To calculate the distance between points D (-5, -5) and E (3, 5), we can use the distance formula, which is given by:
\[ d = \sqrt{(x_2 - x_1)^2 + (y_2 - y_1)^2} \]
Here, \((x_1, y_1)\) are the coordinates of point D and \((x_2, y_2)\) are the coordinates of point E.
Substituting the values, we have:
\[ x_1 = -5, \quad y_1 = -5, \quad x_2 = 3, \quad y_2 = 5 \]

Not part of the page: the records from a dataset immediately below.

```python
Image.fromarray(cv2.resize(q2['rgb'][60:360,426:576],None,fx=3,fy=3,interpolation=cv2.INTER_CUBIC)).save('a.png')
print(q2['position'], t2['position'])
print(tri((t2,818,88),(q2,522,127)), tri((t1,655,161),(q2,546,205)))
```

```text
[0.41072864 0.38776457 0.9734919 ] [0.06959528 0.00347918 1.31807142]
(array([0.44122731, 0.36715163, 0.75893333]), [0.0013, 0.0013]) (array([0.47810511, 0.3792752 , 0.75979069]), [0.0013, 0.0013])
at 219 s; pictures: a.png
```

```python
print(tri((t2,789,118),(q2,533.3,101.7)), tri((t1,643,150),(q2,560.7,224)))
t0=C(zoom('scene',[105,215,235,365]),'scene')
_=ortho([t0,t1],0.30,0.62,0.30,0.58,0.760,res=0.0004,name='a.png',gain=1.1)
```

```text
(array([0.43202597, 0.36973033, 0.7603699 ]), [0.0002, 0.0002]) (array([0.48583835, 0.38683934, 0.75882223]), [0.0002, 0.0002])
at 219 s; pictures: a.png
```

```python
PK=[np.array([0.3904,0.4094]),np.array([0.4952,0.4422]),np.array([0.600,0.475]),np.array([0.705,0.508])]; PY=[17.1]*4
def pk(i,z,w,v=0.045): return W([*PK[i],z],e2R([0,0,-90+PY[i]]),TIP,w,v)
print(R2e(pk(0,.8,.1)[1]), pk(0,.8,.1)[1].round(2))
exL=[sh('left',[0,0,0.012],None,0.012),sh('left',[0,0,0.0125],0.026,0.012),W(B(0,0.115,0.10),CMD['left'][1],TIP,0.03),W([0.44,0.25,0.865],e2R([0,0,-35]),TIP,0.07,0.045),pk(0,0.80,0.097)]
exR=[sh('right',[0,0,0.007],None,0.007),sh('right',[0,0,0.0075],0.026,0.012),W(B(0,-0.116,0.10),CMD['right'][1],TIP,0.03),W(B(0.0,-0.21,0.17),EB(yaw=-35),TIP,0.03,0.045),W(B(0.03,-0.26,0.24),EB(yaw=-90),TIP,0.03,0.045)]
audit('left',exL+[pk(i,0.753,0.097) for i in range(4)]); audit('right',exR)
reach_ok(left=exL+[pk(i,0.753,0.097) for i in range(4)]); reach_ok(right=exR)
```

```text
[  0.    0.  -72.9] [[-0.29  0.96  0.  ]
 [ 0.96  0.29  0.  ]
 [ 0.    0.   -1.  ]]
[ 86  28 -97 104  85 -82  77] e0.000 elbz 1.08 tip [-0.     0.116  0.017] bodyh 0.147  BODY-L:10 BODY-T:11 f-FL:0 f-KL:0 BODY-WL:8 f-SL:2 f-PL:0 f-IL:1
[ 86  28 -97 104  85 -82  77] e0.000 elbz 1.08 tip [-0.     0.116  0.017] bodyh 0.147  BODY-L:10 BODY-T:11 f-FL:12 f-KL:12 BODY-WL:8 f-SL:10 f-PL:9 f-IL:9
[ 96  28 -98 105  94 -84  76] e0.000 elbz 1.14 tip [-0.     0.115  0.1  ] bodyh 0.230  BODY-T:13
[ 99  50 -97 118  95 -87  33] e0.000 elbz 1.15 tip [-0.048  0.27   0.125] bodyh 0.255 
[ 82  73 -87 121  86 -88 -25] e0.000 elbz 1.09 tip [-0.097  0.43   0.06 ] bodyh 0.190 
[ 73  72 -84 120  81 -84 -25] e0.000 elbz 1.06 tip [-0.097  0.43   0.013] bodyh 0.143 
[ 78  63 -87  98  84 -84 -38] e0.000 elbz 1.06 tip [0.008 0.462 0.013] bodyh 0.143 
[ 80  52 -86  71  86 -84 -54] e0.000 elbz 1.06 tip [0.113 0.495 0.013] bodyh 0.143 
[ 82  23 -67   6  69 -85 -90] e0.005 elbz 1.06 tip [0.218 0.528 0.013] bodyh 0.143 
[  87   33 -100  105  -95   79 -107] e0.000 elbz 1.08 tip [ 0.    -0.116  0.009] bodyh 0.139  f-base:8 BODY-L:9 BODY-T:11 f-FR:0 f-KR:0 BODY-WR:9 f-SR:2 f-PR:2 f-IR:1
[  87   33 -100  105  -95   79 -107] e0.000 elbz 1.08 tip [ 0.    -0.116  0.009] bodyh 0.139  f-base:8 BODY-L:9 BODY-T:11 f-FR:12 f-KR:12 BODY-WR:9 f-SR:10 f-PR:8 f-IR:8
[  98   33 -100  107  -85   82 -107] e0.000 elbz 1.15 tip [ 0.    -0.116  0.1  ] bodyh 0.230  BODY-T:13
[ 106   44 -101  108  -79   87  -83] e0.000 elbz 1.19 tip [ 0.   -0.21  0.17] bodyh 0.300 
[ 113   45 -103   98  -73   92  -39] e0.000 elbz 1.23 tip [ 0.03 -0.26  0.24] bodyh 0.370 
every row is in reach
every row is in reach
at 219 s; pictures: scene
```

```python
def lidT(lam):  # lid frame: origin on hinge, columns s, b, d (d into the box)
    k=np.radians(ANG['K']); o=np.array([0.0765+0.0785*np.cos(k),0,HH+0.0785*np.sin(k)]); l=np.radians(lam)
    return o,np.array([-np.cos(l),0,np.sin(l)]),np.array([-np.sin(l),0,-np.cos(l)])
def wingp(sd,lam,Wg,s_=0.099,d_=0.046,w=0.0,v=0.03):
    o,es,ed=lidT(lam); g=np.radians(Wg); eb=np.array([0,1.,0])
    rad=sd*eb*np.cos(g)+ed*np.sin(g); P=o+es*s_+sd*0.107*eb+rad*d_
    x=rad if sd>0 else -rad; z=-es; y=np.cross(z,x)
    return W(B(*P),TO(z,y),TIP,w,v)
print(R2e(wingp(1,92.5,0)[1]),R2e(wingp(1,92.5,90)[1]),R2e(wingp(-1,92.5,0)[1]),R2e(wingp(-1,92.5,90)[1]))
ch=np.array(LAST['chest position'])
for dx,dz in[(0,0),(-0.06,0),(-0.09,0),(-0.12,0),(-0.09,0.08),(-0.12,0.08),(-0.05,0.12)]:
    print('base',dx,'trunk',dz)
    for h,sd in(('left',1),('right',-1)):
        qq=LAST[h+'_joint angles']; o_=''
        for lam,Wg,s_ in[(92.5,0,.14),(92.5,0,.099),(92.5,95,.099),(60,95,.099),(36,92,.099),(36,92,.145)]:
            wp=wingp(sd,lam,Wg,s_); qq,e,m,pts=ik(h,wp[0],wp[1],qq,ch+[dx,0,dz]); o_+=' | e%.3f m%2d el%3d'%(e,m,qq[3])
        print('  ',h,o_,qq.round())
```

Now, calculate \(x_2 - x_1\) and \(y_2 - y_1\):
\[ x_2 - x_1 = 3 - (-5) = 3 + 5 = 8 \] \[ y_2 - y_1 = 5 - (-5) = 5 + 5 = 10 \]
Now plug these into the distance formula:
\[ d = \sqrt{(8)^2 + (10)^2} \] \[ d = \sqrt{64 + 100} \] \[ d = \sqrt{164} \]
Now, we can simplify \(\sqrt{164}\):
\[ \sqrt{164} \approx 12.81 \text{ (when calculated)} \]
To find an approximate numerical value, we can round this:
Thus, the distance between points D and E is approximately 12.81 units.